C++ creating arrays

Question

Why can\'t I do something like this:

int size = menu.size;
int list[size];

Is there anyway around this instead of using a vector? (arrays a

Answer 1

C++ does not allow variable length arrays. The size must be known at compile-time. So you can't do that.

You can either use vectors or new.

vector<int> list;

or

int *list = new int[size];

If you go with the latter, you need to free it later on:

delete[] list;

arrays are faster, so I wanted to use arrays

This is not true. Where did you hear this from?

Answer 2

first of all, vectors aren't significantly faster. as for the reason why you cant do something like this:

the code will allocate the array on the stack. compilers have to know this size upfront so they can account for it. hence you can only use constants with that syntax.

an easy way around is creating the array on the heap: int list = new int[size]; Don't forget to delete[] later on. However, if you use a vector and reserve the correct size upfront + compile with optimization, there should be little, to absolutely no overhead.

Answer 3

The size must be known at compile-time, since the compiler needs to know how much stack space will be needed to allocate enough memory for it. (Edit: I stand corrected. In C, variable length arrays can be allocated on the stack. C++ does not allow variable length arrays, however.)

But, you can create arrays on the heap at run-time:

int* list = new int[size];

Just make sure you free the memory when you're done, or you'll get a memory leak:

delete [] list;

Note that it's very easy to accidentally create memory leaks, and a vector is almost for sure easier to use and maintain. Vectors are quite fast (especially if you reserve() them to the right size first), and I strongly recommend using a vector instead of manual memory-management.

In general, it's a good idea to profile your code to find out where the real bottlenecks are than to micro-optimize up front (because the optimizations are not always optimizations).

Answer 4

AFAIK In C++03, there are no variable-length-arrays (VLA):

you probably want to do this:

const int size = menu.size;
int list[size]; // size is compile-time constant

or

int *list = new int[size]; // creates an array at runtime;
delete[] list;             // size can be non-const

Answer 5

In C++, the length of an array needs to be known at compile time, in order to allocate it on the stack.

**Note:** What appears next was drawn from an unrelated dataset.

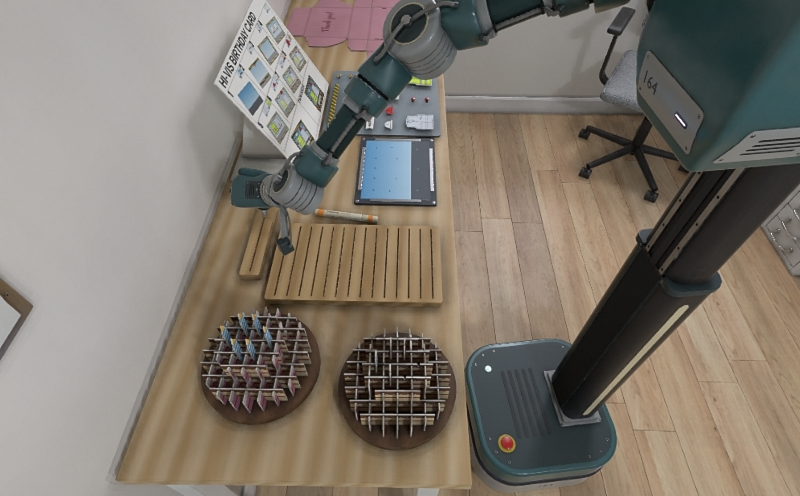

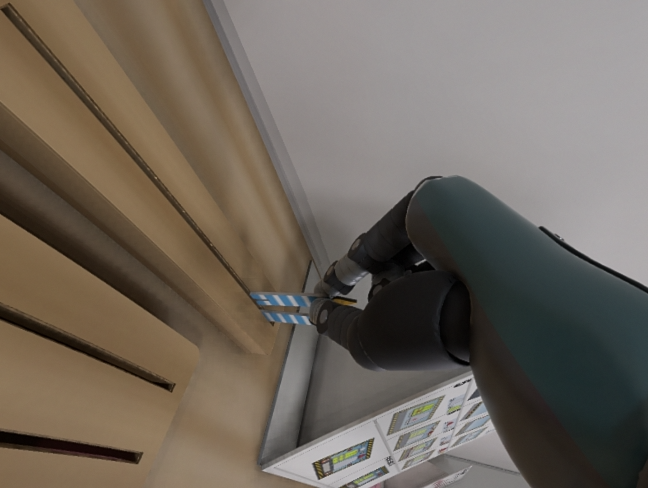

If you need to allocate an array whose size you do not know at compile time, you'll need to allocate it on the heap, using operator new[]

int size = menu.size;
int *list = new int[size];

But since you've new'd memory on the heap, you need to ensure you properly delete it when you are done with it.

delete[] list;

Answer 6

Since list is allocated on the stack, its size has to be known at compile time. But here, size is not known until runtime, so the size of list is not known at compile time.